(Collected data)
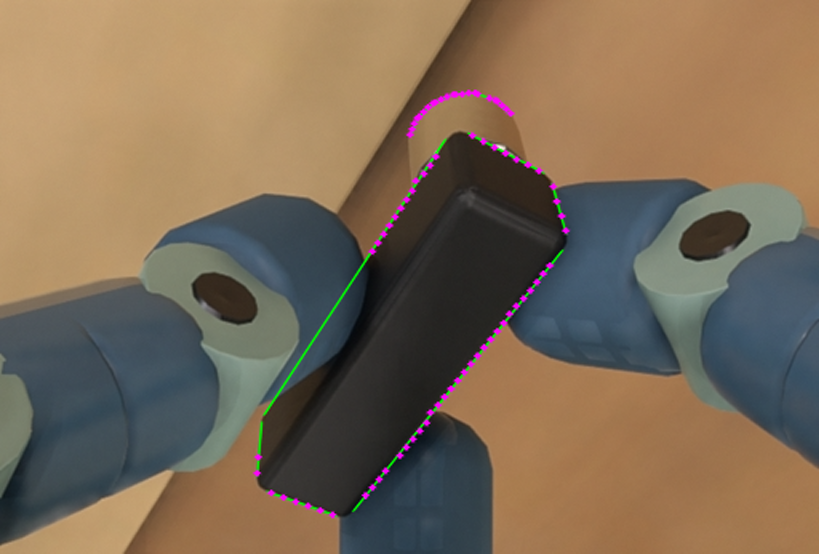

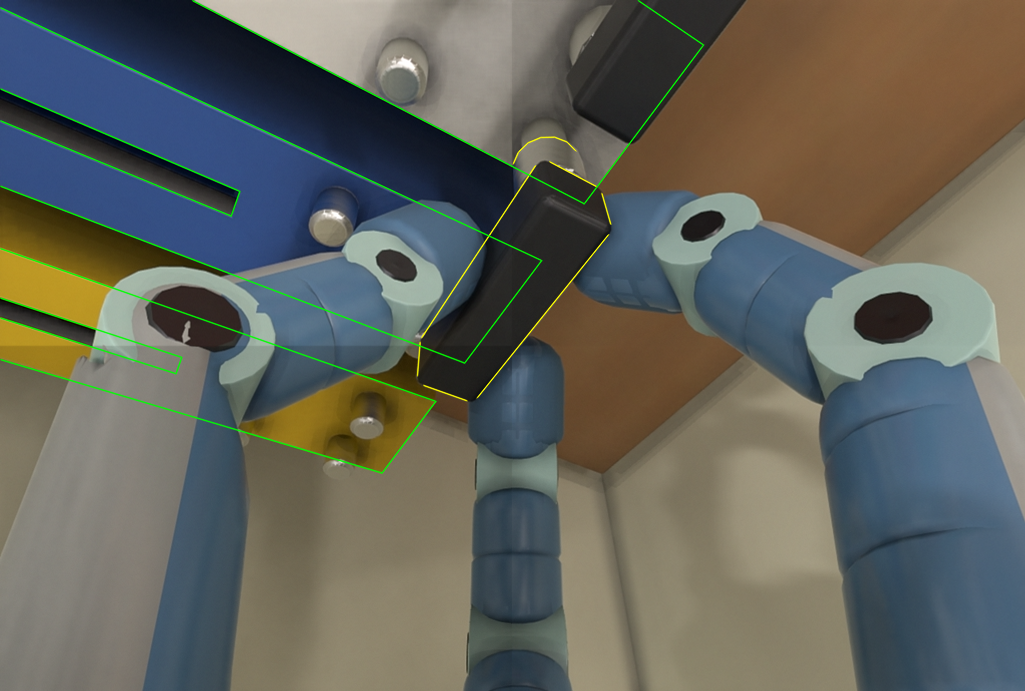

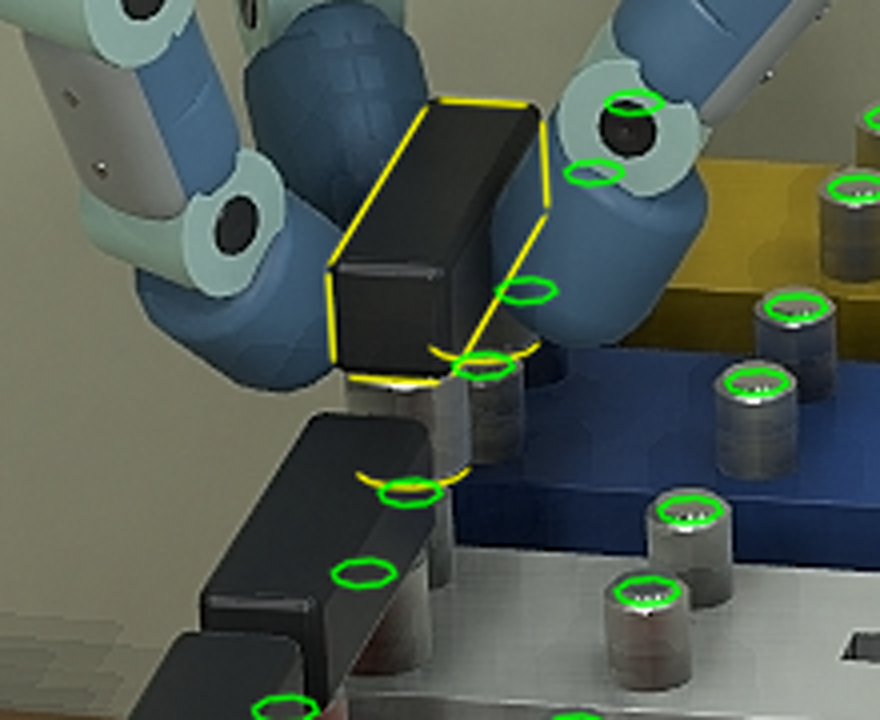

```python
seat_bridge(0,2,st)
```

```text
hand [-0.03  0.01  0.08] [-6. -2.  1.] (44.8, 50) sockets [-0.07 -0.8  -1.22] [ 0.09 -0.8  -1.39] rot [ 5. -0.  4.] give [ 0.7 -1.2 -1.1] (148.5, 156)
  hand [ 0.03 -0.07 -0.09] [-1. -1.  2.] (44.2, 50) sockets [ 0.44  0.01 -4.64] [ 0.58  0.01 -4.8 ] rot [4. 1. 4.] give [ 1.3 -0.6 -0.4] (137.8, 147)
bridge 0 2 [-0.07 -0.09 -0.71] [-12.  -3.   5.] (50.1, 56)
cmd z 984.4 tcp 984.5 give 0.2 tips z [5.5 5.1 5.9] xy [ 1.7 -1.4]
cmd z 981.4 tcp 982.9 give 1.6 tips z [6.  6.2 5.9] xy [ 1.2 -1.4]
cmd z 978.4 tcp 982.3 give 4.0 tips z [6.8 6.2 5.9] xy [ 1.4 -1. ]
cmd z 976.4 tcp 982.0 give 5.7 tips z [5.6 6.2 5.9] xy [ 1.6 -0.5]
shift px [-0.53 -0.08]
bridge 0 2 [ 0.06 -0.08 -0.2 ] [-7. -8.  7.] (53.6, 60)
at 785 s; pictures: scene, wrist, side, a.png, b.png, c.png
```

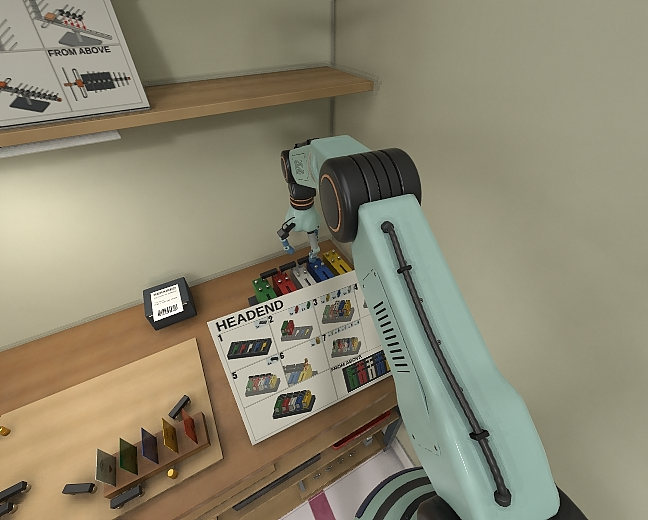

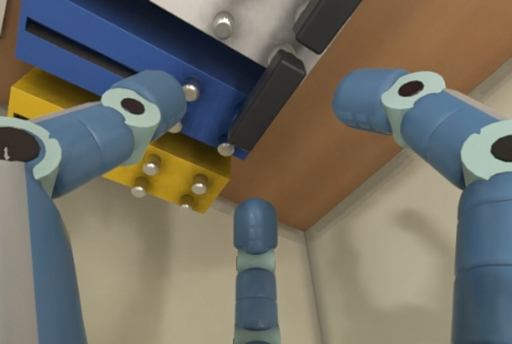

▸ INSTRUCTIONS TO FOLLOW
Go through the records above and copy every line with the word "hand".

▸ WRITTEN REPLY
hand [-0.03  0.01  0.08] [-6. -2.  1.] (44.8, 50) sockets [-0.07 -0.8  -1.22] [ 0.09 -0.8  -1.39] rot [ 5. -0.  4.] give [ 0.7 -1.2 -1.1] (148.5, 156)
  hand [ 0.03 -0.07 -0.09] [-1. -1.  2.] (44.2, 50) sockets [ 0.44  0.01 -4.64] [ 0.58  0.01 -4.8 ] rot [4. 1. 4.] give [ 1.3 -0.6 -0.4] (137.8, 147)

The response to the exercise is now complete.